Orientation of the coordinate system. This is a matter of choice. Since this module is about the fall of raindrops from an arbitrary height (3000 feet), we consider the natural choice to be a downward orientation, with the origin at the point of fall, and with the splash at s = (or y =) 3000. If your students are not familiar with making this choice (e.g., if they think y = 0 always means ground level and "positive" always means "up"), then you may have to remind them of the arbitrariness of these choices and suggest that convenience is sometimes more important than consistency.

Strange words and phrases. We use the terminology that students will encounter later, and some patience is required in getting students to understand and use correct terminology. They usually have little difficulty with the idea that "differential equation" means an equation involving a derivative -- although "differential" may still be an unfamiliar term. It may help to stress that "Differential Calculus" is the name of a course in which we study derivatives. A much more serious point of confusion is "initial value problem." We try to get students to understand that this is a mathematician's shorthand for "a problem in which the given information includes both a differential equation and a starting value for the unknown function." If they have to say or write the whole thing a few times, they begin to appreciate the value of abbreviation. This issue comes up immediately in Part 1.

Closed-form solutions. In Part 2, we allow for the possibility that students may already know a method for solving first-order linear differential equations and IVP's. But we stress that this is not required. If this will be taken up at a later point in the course, the "drizzle drop" problem provides an example to which you can return.

At no point do we assume that students know a technique for finding a closed-form solution for the "thunderstorm drop" problem in Part 5. This can be done by a partial-fraction integration, and you may want to recall this problem if you happen to be teaching the same students at that stage of their calculus studies.
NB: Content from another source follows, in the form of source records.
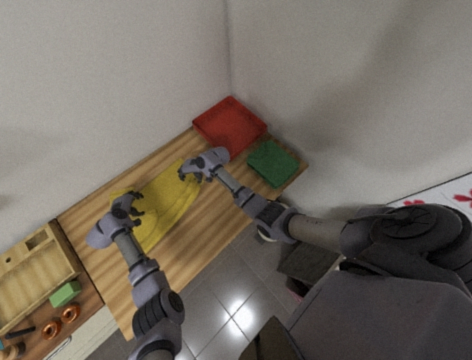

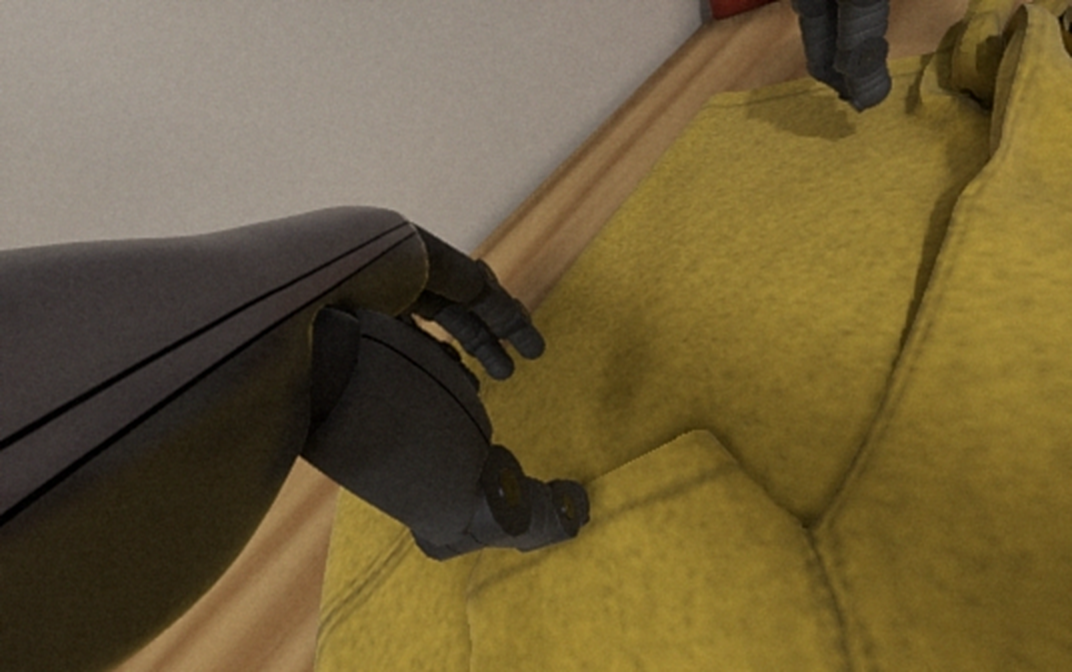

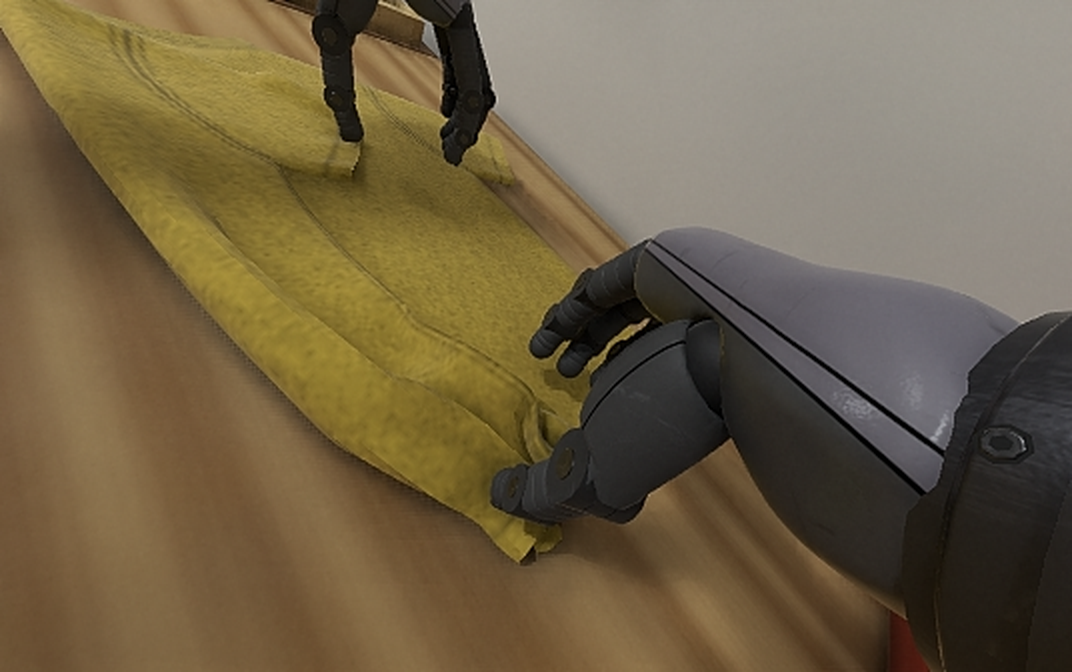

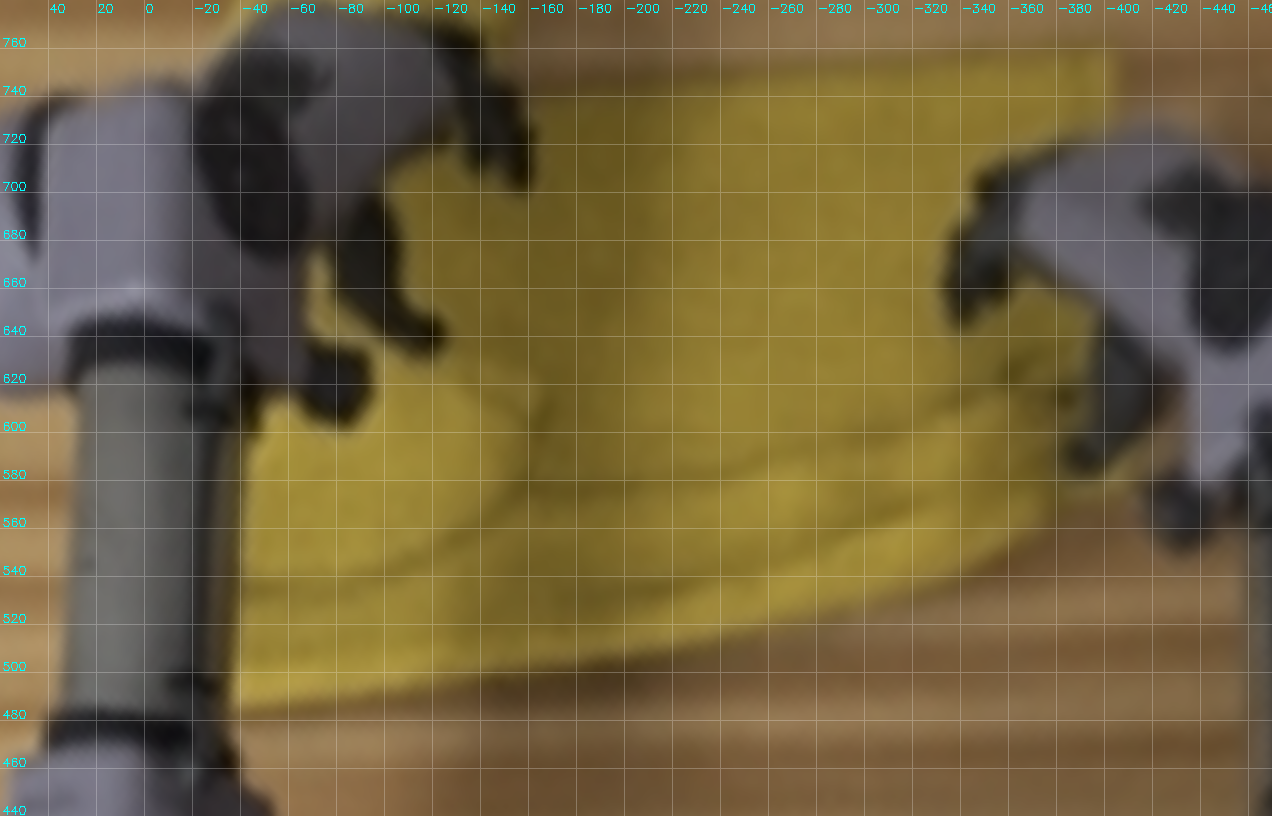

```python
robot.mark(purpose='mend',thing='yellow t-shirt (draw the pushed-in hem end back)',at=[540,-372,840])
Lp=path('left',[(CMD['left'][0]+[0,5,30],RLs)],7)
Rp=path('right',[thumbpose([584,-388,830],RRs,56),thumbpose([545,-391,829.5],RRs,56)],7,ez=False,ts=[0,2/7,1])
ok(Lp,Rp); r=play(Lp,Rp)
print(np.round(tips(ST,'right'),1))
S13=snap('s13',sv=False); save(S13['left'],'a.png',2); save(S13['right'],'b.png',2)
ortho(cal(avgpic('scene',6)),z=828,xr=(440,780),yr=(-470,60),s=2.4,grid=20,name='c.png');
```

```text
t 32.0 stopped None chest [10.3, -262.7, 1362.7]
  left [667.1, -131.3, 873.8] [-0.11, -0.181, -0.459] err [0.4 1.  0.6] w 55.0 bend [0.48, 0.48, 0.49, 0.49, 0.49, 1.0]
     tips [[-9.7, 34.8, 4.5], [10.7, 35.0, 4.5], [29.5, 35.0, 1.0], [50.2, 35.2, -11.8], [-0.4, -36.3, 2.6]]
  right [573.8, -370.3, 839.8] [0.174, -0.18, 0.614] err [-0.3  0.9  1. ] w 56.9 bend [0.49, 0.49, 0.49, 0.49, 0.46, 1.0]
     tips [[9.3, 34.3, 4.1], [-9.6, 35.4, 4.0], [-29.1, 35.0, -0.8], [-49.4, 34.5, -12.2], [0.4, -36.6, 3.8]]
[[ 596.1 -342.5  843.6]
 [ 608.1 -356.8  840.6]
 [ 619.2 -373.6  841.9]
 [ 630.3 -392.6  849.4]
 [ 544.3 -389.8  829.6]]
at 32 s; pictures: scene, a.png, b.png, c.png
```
But keep in mind the real message of this module: Closed-form solutions are really not worth significant effort in this case -- the Euler approximations (or the slope fields) show us that terminal velocity is reached almost immediately, and that's all you need to know. (See the Final Comments in Part 6.)

The secondary message in Part 1 is also important: If one applies a formula that "everyone knows" in a situation for which it is not applicable, the results are likely to be silly.